The virus cannot penetrate intact skin. People only get rabies via a bite from a rabid animal or through scratches, abrasions, open wounds, or mucous membranes contaminated with saliva or brain tissue from a rabid animal*. In addition, the virus is short-lived when exposed to the open air – the virus isn’t viable after saliva dries up. If you are handling a companion animal who has been in a fight with a potentially rabid animal, take precautions such as using gloves to prevent contact with any still-fresh saliva.

*If people are unsure about whether or not they have broken skin on their hands, suggest that they put their hands in rubbing alcohol to see if and where it stings.

Can rabies be spread through feces or blood?

Rabies is NOT transmitted through the blood, urine, or feces of an infected animal, nor is it spread airborne through the open environment. Saliva provides the primary transmission medium when the animal is in the clinical stage of rabies. For the rabies virus to get to the salivary glands, it has to travel first from the site of entry (usually a bite wound) through the animal’s nervous system, then to the brain. This is what causes most rabid animals to exhibit abnormal behaviors, depending on what part of the brain is infected. Finally, the virus travels to the salivary glands during the terminal stage of rabies, prior to death. It is this later stage of rabies when an animal is most infectious because the virus is in the saliva.

Don’t many people die every year of rabies in the U.S.?

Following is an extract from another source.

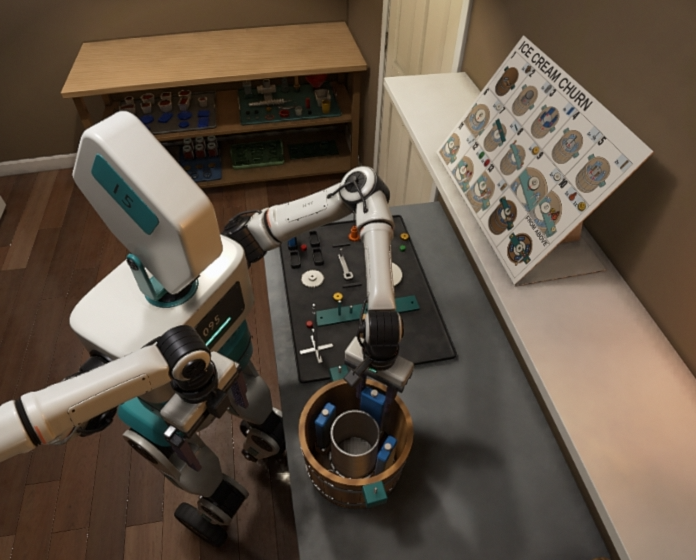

Luckily, no human has ever died from the raccoon strain of rabies according to the Centers for Disease Control and Prevention (CDC). The handful of human deaths from rabies annually (avers: 2.4 a year, nationwide) has been largely due to a domestic bat strain or canine strain from abroad. Between 1981 – 2000, there were a total of 42 human fatalities to rabies of which 62% were bat strain (primarily silver-haired variant) and 31% were canine strain contracted overseas or in Mexico. No human fatalities to rabies were reported nationally in 1999. This low incidence doesn’t mean we can’t contract rabies, it just means we should continue taking sensible precautions to prevent exposures and seek prompt post-exposure prophylaxis when advised to do so by a doctor or local health department.


If you have been bitten or scratched by a potentially rabid animal, wash the would thoroughly with soap, monitor the biting animal’s whereabouts, and contact your local health department for instructions, and your local animal control officer for assistance in capturing the animal for rabies testing.